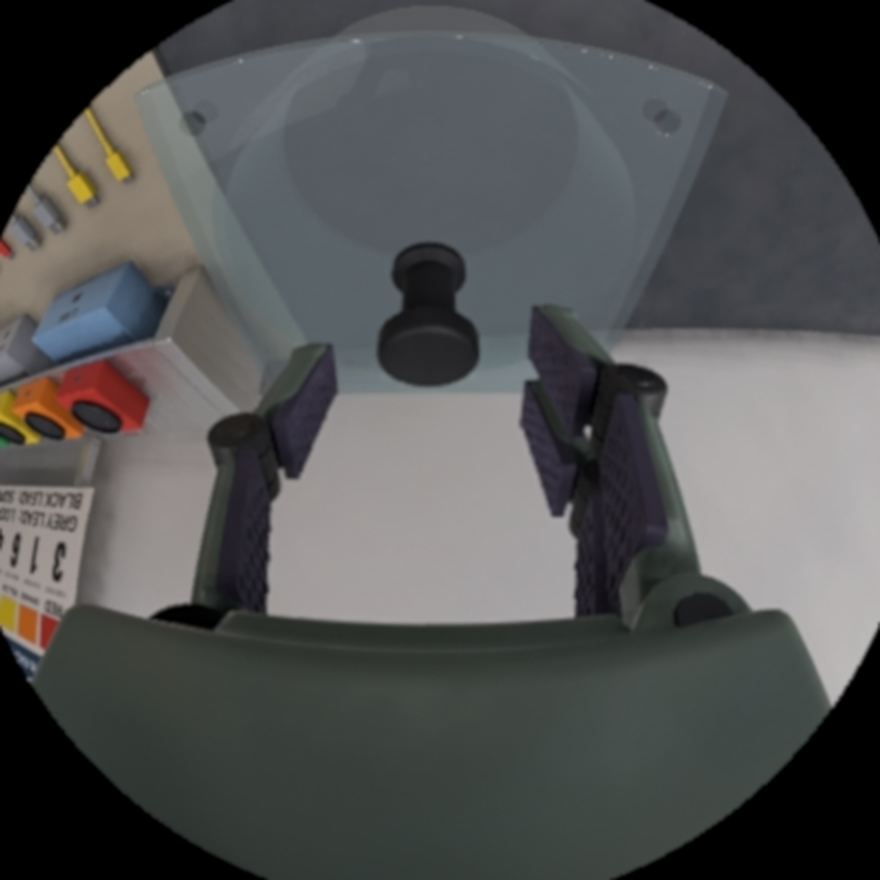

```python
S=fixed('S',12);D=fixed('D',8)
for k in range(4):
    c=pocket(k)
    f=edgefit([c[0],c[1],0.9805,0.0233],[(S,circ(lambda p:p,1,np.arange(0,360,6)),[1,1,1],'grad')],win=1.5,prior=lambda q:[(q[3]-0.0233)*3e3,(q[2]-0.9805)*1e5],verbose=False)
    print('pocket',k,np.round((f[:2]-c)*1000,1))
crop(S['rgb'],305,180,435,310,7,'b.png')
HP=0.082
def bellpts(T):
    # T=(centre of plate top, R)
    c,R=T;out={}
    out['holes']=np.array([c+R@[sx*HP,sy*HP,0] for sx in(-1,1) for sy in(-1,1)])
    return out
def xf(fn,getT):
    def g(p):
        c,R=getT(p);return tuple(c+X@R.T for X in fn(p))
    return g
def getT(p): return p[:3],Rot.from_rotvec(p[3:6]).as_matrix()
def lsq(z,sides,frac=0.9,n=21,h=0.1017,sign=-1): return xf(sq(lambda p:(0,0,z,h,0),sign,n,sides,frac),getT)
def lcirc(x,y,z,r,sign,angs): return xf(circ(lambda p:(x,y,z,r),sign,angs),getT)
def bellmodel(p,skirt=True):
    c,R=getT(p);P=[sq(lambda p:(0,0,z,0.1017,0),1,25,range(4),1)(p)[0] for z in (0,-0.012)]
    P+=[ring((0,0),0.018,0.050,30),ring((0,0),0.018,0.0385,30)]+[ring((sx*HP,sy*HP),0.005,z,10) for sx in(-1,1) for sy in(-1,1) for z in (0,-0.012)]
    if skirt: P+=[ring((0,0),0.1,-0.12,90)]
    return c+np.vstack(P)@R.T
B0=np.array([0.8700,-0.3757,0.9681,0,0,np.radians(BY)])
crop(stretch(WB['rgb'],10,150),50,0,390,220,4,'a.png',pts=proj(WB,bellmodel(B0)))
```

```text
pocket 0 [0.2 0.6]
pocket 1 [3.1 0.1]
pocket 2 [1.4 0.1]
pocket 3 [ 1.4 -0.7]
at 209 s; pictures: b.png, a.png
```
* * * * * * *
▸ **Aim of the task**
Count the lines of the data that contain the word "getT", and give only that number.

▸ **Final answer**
6